One of the sources said investigators are attempting to determine whether Barlow, who represents the city’s Ward 5, paid thousands of dollars in campaign funds to McCoy and her company, Aspire Consulting Group LLC, in 2015 in return for possible kickbacks.

Barlow’s 2015 campaign reports show roughly $30,000 in consulting expenses to McCoy and Aspire Consulting, which was incorporated in September 2011.

McCoy, who is listed on state records as the company’s only officer, did not return phone calls Monday.

Barlow acknowledged last week that he was under investigation, and his lawyer, Richard Wright, told the Review-Journal that FBI agents were looking at his campaign contributions.

According to Wright, the FBI and federal prosecutors were investigating possible violations of a federal “honest services” law, as well as wire fraud and mail fraud — mostly in connection with Barlow’s 2015 campaign.

Wright said last week that Barlow “doesn’t believe he’s done anything wrong.”

Both Wright and an FBI spokesman declined to comment Monday on the investigation, which a source said also was focusing on cash Barlow is alleged to have received over the past year for performing official acts.

FBI agents obtained secret video and audio recordings of Barlow during the undercover investigation, the source added.

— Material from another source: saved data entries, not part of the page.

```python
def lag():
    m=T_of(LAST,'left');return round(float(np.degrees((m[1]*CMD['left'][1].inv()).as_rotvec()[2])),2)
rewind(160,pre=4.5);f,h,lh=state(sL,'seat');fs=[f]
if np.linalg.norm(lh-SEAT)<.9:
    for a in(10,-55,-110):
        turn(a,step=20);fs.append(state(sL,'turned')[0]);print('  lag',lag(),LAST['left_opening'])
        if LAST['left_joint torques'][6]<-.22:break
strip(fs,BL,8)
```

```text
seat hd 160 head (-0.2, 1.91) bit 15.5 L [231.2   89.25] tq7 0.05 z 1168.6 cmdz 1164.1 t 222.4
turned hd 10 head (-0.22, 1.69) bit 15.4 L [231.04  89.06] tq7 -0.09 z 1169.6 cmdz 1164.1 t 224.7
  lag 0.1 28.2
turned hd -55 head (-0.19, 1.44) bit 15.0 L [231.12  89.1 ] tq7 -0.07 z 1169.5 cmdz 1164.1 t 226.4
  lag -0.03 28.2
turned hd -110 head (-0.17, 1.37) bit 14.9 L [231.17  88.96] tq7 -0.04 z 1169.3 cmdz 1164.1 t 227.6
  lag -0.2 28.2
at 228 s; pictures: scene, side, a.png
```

The honest services law has been used by the government to prosecute corrupt officials in both the public and private sectors.

Federal prosecutors in Las Vegas used the statute in 2003 in a case charging four Clark County commissioners with taking bribes from strip club operator Michael Galardi.

All four commissioners and Galardi ended up being convicted.

The law makes it a crime to use the mail or telephone to further any “scheme or artifice to defraud,” including a “scheme or artifice to deprive another of the intangible right of honest services.”

In 2010, the U.S. Supreme Court placed limits on the law, allowing prosecutors to use it only in cases where evidence shows that defendants accepted bribes or kickbacks.

Barlow, who was first elected to the City Council in 2007, learned two weeks ago during the raid at his home that the FBI’s public corruption squad in Las Vegas was heading the investigation, sources said.

The raid ended Henley’s covert activities and the undercover phase of the investigation. His whereabouts are unknown.

City of Las Vegas employees were interviewed by agents last week, and the city received a records request from the FBI.